We eat out often and enjoy trying new and popular restaurants in Houston and ChariVari is still the best restaurant here and one of the best we've ever experienced in our travels.  Chef Johan always impresses with his creative dishes, fresh ingredients, and amazing flavors.  One of my favorite dishes is his beef carpaccio.  My other half finds his dry-aged beef to be the best he's ever had.  His staff is excellent and knowledgeable and the wine list is friendly to boot!  It is always a treat to visit Chari Vari!     


If you haven't eaten at this fine establishment, you have missed one of the best dining experiences in Houston.  Whether it is a lunch special, the regular or seasonal menu, or a wine dinner, it is always a treat to dine with Chef Johan, the ever gracious Maria, and their staff.

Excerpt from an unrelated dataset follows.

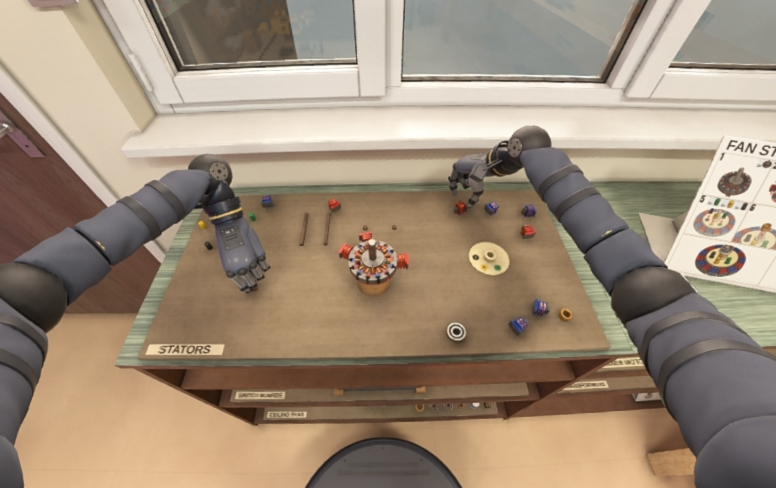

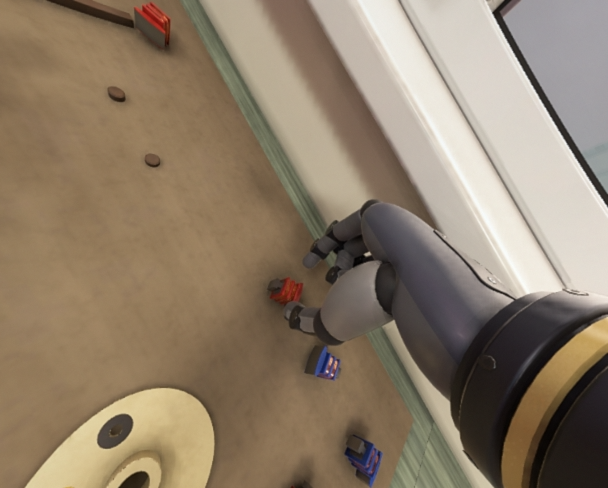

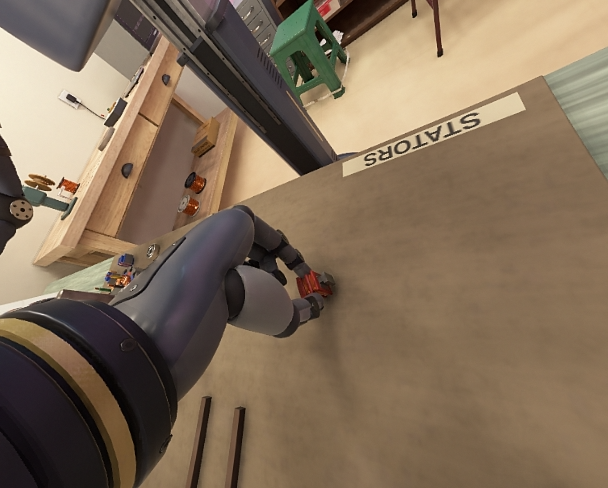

Thanks for bringing this guy and his restaurant to my attention. I already like him: he walks softly and carries a big knife.

paval topcommenter

From Merriam-Webster:

Definition of CONTINENTAL1 a : of, relating to, or characteristic of a continent <continental waters>; specifically often capitalized : of or relating to the continent of Europe excluding the British Isles b often capitalized : of, relating to, or being a cuisine derived from the classic dishes of Europe and especially France

When looking at it in a euro-centric way, as most of the cuisine has been till now, European Continental is actually a tautology. However in a city like Houston, that draws cuisines from all over the world, it is not more than specifying which cuisine is meant. There could be American Continental, African continental and Asian Continental cuisine. I am certain that there are at least a few restaurants in this city that would qualify for categories one and three of previous sentence.

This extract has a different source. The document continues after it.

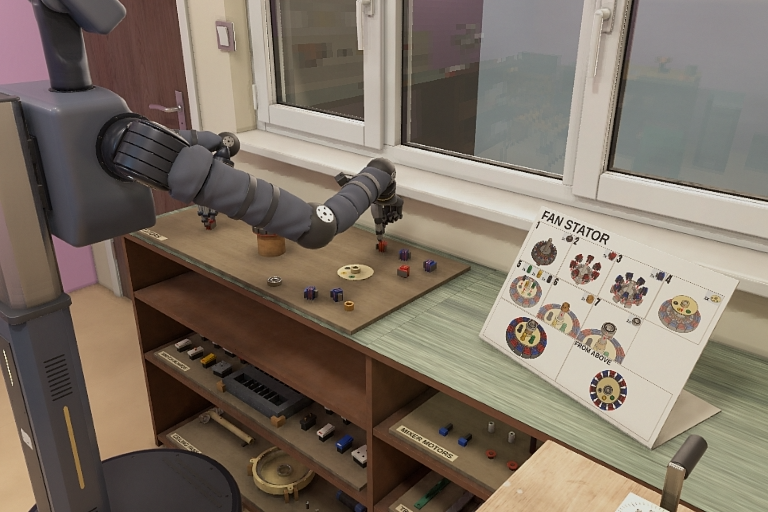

A niece piece overall of chef Schuster with a lot of information about him, I did not know and of course nice explanations of what he and his cooking is all about. I guess it will help some people understand what an excellent chef we have here in Houston right among us.


I discovered that he has quite a bargain of a lunch in the week, with a 10 USD or 15 USD lunch special, maybe a good price to test it more often.